Miller R S, Dunn M R, Richter T H, Whitcomb M E
Division of Graduate Medical Education, American Medical Association, Chicago, Ill 60610, USA.
JAMA. 1998 Sep 2;280(9):777-83. doi: 10.1001/jama.280.9.777.
Studies analyzing the physician workforce have concluded that the United States is verging on a physician oversupply, yet we lack persuasive evidence that this is resulting in physician underemployment and/or unemployment.

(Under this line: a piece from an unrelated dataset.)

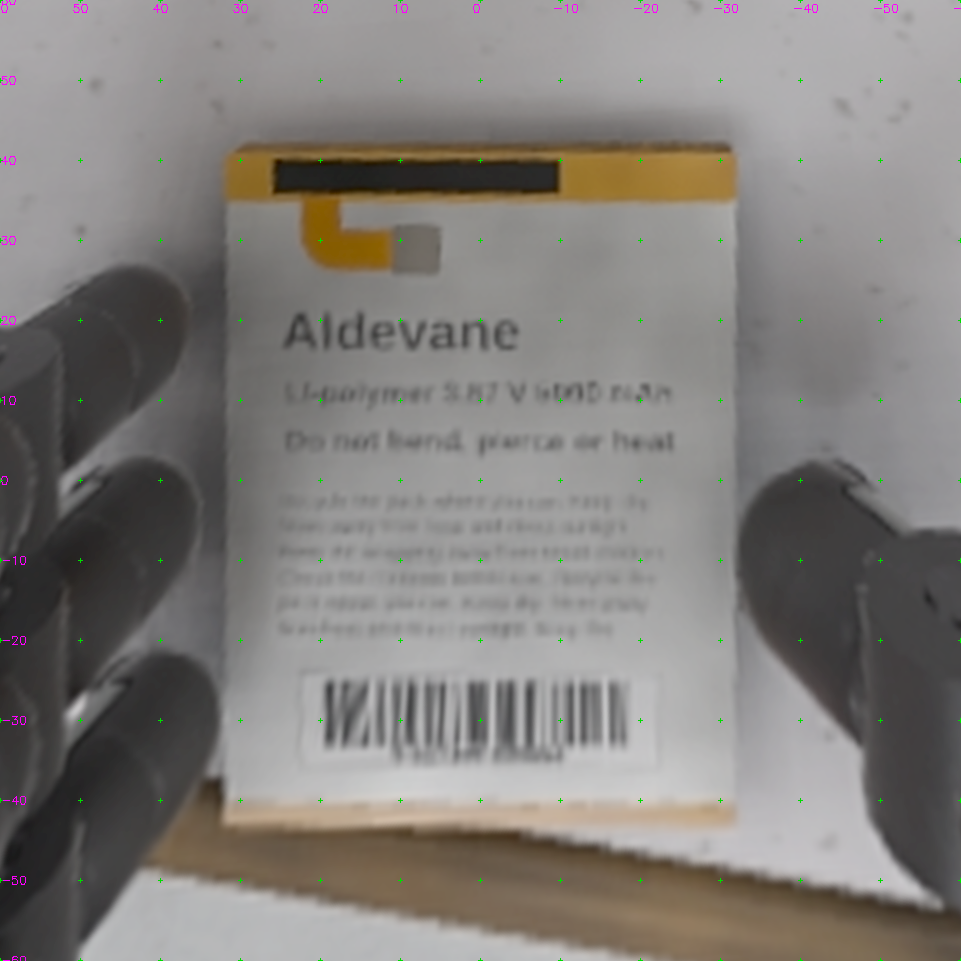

To determine the degree to which graduating residents have difficulty finding or are unable to find employment in their primary career choices.
Two 1-page surveys sent separately to residents and to program directors to collect information on the employment status of residents who were completing a graduate medical education program at the end of the 1995-1996 academic year.
A total of 25 067 resident physicians scheduled in the spring of 1996 to complete a residency program accredited by the Accreditation Council on Graduate Medical Education, and 4569 program directors in 31 specialties and subspecialties.
Both the graduates' employment status and the degree of difficulty they experienced securing a practice position, as reported by resident physicians and program directors.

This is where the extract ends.